OCF’s professional advisors, physicians, and oncology nurses read and directly comment on conversations to provide clarity and evidence-based counseling where needed. They can also recognize areas where further investigation could help to improve the quality of life for all those affected by oral cancer.
A strong and engaged support network is crucial for people affected by oral cancer, as the disease often comes with physical disfigurements and other quality of life changes that preclude patients from ever truly returning to their pre-cancer lives.
“The morbidity of [oral cancer] treatments is significant. Loss of the tongue, lower jaw, or another anatomical facial features are things that impact a patient’s ability to go back to being a functioning part of society again,” Hill noted.

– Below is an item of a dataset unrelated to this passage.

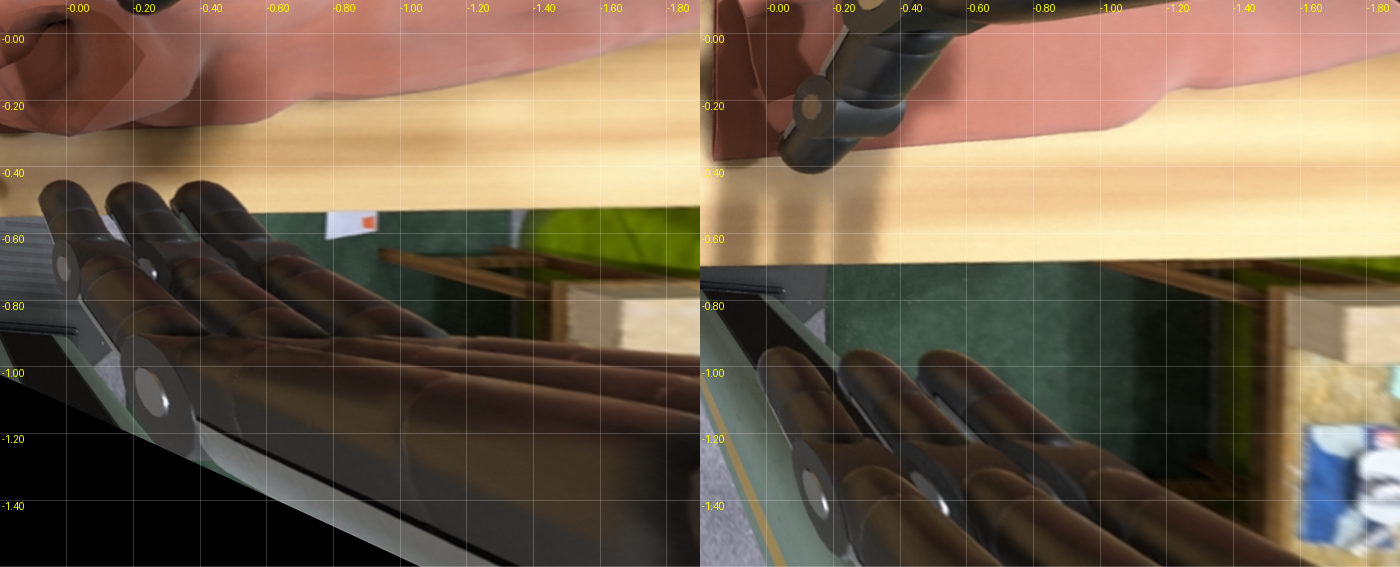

Beyond the patients themselves, the forum serves as a particularly important vehicle for caregivers. Many people forget that caregivers, too, are victims of cancer. They often have minimal emotional outlets in their daily lives as they work to hide their frustrations and stress from the patient.
“The load on caregivers in this disease is profound,” Hill explained. “They have to not only be the patient’s support mechanism emotionally, but they also have to care for them, their nutrition, medications and meet other needs as well.”
Hill tells CURE that after operating the forum for all these years, there is “no way” OCF could not be as engaged as intimately as the organization is “on so many levels with the issues that impact patients directly.”
“The forum is an excellent method for OCF to keep its ear to the ground on new issues,” Hill says. Talking to patients and participating on the forum “is the most fulfilling part of my job,” he added.